Tukta and her family live in Uthai Sawan, a rural community in one of the country's poorest regions, not far from the Laos border. Like many residents, they have long struggled to pay the bills.
Tukta and her husband work on the family's rice farm during the growing season, making around US$2600 ($4600) a year if they are lucky. They take odd jobs on their free days to bolster their income. The couple and their children share a house with Tukta's mother-in-law and bedridden father-in-law. Moving to a bigger city for better jobs has been impossible because of their need to care for their young children and ageing parents.
Plai Fon, whose formal name was Siriprapa Prasertsuk, was the eldest of Tukta's two children, three years older than her baby brother. She was tiny, with black hair and plump cheeks that pulled up into a radiant smile. It was a smile her grandmother, 62-year-old Bandal Pornsora, already missed.
"She was such a good girl," Bandal said. "Such a good girl."
Plai Fon went to the Young Children's Development Center, where the walls are adorned with cheerful pictures of flowers and butterflies. It was early afternoon when a fired police officer stormed in and began shooting and stabbing the children, who had been snuggled up on mats and blankets taking their afternoon nap.
As Tukta waited for her daughter's body, she found herself contemplating the horror Plai Fon must have endured in her final moments.
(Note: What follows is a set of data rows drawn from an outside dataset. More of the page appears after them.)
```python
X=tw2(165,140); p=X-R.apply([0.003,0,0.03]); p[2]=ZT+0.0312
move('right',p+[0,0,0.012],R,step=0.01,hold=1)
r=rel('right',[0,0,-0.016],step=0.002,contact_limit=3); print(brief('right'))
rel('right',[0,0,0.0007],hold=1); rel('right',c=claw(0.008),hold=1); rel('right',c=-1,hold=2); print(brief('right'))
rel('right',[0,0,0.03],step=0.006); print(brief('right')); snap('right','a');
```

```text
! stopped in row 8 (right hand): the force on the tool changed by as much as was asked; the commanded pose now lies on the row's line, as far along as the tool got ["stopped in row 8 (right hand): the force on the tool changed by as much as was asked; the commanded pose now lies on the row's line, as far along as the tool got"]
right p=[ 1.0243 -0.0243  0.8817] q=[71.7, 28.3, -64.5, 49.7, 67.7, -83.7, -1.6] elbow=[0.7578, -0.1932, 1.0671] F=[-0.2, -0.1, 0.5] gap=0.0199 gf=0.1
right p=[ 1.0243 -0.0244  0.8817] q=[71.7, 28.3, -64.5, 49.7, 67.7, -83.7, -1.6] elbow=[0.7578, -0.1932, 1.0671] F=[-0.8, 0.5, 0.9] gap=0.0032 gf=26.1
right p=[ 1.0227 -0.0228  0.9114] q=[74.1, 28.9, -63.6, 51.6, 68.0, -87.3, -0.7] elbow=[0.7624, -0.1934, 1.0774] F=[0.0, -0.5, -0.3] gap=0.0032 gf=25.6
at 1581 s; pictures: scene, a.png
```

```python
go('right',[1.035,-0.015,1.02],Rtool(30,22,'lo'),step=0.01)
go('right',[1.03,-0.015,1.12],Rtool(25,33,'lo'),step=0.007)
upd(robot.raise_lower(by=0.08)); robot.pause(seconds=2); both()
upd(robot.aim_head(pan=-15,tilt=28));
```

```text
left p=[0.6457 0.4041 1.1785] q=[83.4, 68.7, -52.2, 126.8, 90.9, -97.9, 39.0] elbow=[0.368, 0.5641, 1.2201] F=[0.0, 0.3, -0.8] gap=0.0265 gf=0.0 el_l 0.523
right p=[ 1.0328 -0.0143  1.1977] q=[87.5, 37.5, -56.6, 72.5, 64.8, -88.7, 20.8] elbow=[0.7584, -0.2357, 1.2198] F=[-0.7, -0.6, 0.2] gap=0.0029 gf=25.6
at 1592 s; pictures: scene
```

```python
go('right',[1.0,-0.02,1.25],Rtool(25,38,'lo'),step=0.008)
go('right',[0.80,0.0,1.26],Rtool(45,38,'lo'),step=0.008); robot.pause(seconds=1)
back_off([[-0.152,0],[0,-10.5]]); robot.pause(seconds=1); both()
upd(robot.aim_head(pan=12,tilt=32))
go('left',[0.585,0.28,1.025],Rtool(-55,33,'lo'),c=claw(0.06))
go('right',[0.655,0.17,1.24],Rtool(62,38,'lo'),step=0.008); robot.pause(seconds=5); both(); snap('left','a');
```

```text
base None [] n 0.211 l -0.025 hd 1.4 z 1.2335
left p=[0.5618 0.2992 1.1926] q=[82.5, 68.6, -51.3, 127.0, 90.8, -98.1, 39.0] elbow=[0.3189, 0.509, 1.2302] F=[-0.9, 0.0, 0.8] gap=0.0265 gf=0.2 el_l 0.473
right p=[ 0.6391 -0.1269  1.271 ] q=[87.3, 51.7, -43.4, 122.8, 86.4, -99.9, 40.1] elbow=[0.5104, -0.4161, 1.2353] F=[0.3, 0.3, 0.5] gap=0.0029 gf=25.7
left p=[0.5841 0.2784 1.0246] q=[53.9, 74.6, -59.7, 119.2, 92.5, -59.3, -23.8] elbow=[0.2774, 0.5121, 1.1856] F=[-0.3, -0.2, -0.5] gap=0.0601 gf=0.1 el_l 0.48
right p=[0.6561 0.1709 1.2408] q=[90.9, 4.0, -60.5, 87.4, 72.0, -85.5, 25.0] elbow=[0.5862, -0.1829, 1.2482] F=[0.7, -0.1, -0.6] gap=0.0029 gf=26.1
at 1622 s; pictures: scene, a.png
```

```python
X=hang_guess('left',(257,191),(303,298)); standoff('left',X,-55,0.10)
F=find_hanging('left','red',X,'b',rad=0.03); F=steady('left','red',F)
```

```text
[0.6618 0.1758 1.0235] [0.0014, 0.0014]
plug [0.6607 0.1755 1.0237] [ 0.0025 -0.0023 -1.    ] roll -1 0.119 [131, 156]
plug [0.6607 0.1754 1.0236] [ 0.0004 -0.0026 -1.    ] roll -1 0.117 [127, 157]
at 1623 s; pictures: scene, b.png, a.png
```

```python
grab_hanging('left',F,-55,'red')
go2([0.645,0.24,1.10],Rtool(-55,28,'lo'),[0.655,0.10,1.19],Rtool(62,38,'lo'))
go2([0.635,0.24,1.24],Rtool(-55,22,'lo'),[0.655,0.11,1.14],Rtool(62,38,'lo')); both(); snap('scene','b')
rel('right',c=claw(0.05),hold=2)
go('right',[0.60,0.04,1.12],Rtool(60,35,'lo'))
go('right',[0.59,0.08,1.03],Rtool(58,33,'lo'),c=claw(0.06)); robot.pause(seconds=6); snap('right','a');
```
"I want to see my daughter, to see what she looked like," she said. "I don't know how much pain he inflicted on her. (Even) if she was asleep, she must have felt the pain. I don't know what took her life. I just want to see her face."
She finally would, hours later, at a nearby Buddhist temple where loved ones of the dead had gathered to receive the bodies.
Families who emerged from the temple spoke of seeing massive cuts on their children. Many screamed. Some fainted.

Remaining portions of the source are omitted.